His vision was to form a band with himself in the role of frontman. That in itself was pretty ballsy for a guy with a noticeable limp, especially given the lean-and-lithe prototype of a lead singer established by Jagger, Daltrey and Plant, but appearances aside, he also had to deal with the fact that he couldn’t sing worth shit. He compensated for his shortcomings with a gift for witty rhyming poetry, a fair amount of native acting talent, effective use of the much-admired British quality of understatement and an unmistakably captivating presence. His first significant opportunity to show his stuff came when he formed Kilburn and the High Roads, selecting his bandmates based on his personal opinion of their musical ability and how unusual they would look on stage. The Kilburns gained something of a following in the pub rock scene of the early 70s, with Ian Dury starring as the unforgettable attraction:
Knowing he would never be a great vocalist in the traditional sense, Ian compensated with his commanding physical presence. It was a trick he had developed at art school, hyper-aware of the magic he could generate with a limp and an glower . . .

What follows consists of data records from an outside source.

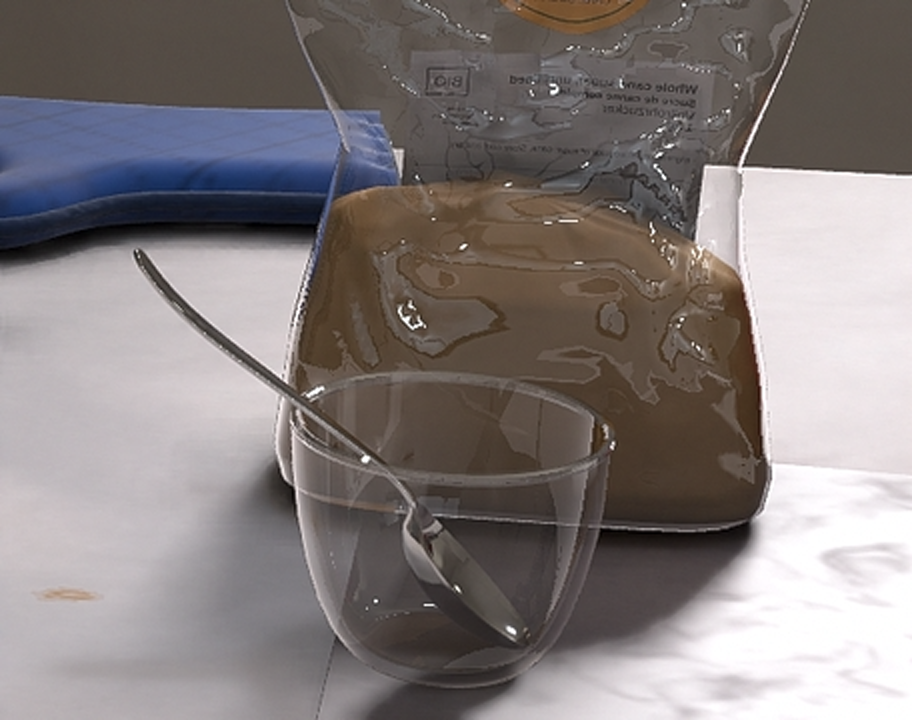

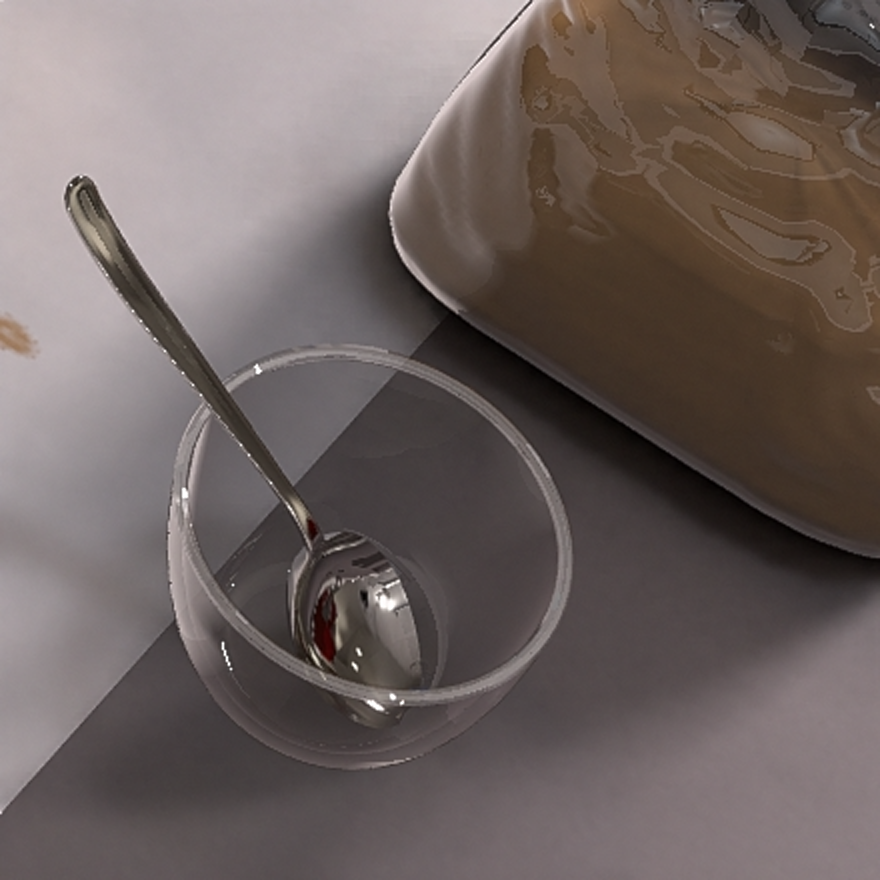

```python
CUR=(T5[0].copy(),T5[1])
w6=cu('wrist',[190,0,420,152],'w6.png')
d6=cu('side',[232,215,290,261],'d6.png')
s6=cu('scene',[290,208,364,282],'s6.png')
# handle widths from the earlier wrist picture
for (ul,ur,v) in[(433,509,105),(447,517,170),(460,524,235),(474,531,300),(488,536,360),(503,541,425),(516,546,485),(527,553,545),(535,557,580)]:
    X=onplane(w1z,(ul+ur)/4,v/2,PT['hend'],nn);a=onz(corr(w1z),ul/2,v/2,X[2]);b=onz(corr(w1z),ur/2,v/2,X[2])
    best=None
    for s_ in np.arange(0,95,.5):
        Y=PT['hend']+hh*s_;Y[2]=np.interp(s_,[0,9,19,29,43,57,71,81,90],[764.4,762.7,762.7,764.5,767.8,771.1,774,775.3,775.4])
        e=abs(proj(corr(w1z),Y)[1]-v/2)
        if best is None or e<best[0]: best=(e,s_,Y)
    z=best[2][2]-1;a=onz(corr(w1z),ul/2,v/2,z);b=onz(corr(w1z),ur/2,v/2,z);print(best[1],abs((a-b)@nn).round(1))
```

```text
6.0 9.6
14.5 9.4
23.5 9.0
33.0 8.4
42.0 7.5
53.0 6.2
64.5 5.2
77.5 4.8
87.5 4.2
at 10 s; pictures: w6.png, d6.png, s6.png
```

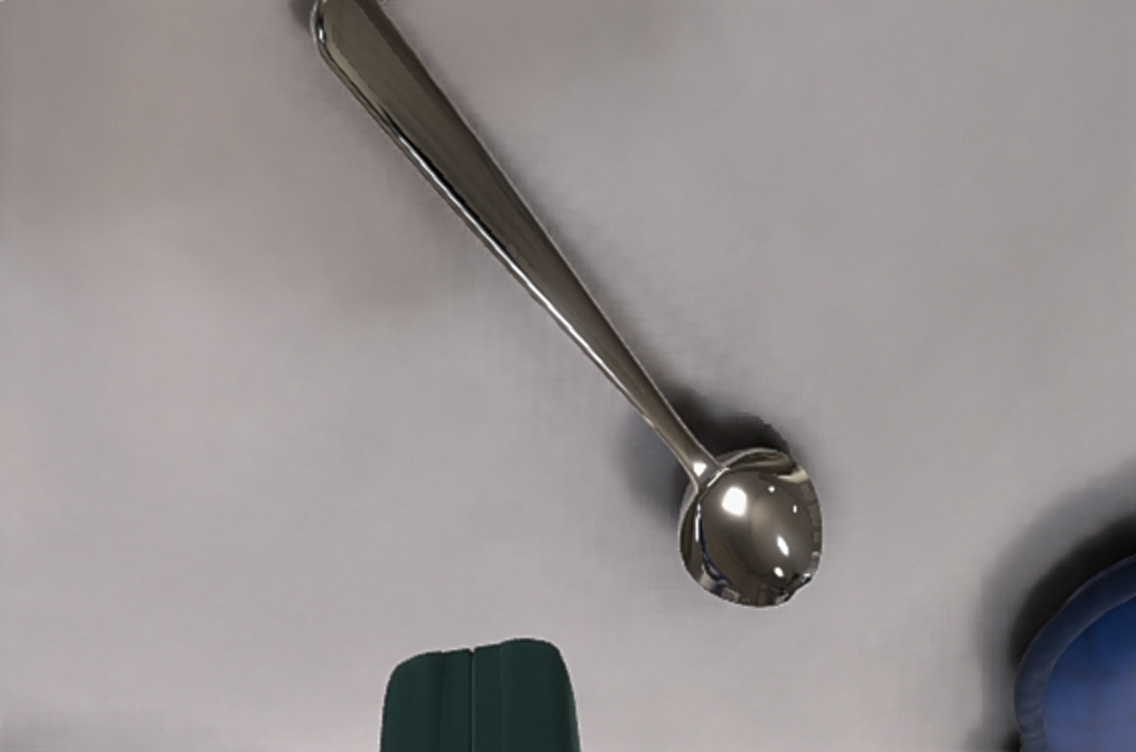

. . . Nothing compared with the high drama of his stage entrance. The band members would saunter on stage and commence a slow-burning riff, then Ian would cut a mysterious figure in the full thirty seconds it took him to reach the microphone. An audience would gather in front of the stage, its curiosity aroused. Then, rooted to the spot, Ian would hold the crowd’s attention with smaller gestures such as a contorted facial expression or the deployment of some bizarre prop. Still hungry for attention and without uttering a word, Ian would exploit the more sinister aspects of his appearance, cleverly converting his disability into a solid gold asset.

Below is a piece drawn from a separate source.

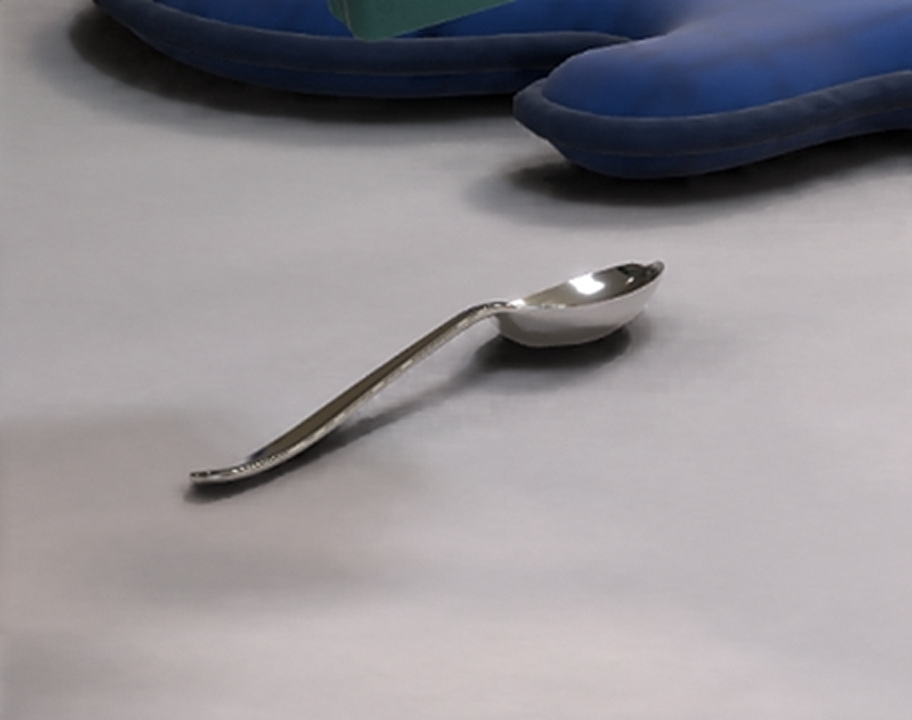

Smith, Will. Ian Dury: The Definitive Biography. London, Sidgwick & Jackson, 2010. p. 104
As a bandleader, he was a master motivator who insisted on excellence and, at times, an extremely kind and generous human being. He could also be an absolute prick, especially when anyone threatened to upstage him, intentionally or unintentionally. He fired several band members coldly and cruelly and had no problem humiliating them in public to keep them in their place.
When the Kilburns passed into history, most everyone thought that was the end of the road for Ian Dury . . . except Ian Dury. Still determined to become a major pop star (in his late ’30s, no less), he spent the downtime on the edge of poverty, writing new sets of lyrics, improving his singing to the point where he could at least carry a tune and trying to sell various musicians on his dream.
The most important connection he made took place at the time when the Kilburns were on life-support. The Kilburns had been playing without a pianist since the guy who held the job decided to explore Scientology, and Kilburn guitarist Ed Speight urged Ian to fill the opening. Ian dismissed the idea. “We don’t need a piano player,” Ian told Ed, “they’re all poofs.” (Birch) Ed persisted, and when the multi-talented Chaz Jankel showed up for a meet-and-greet, he received a full dose of the Dury treatment:
Ian recalled being slightly nervous about meeting the young musician: ‘I was in the dressing-room, a bit disgruntled, when Jankel walked in with his big white teeth. I said, “Do I know you?” He said, “No.” So I said, “Well do us a favor and fuck off then!”
Birch, p. 157
Fortunately for history, Ed Speight managed to patch things up, providing Ian with not only a fabulous keyboardist with broad musical knowledge but the man who would take many of Ian Dury’s lyrics and put them to music.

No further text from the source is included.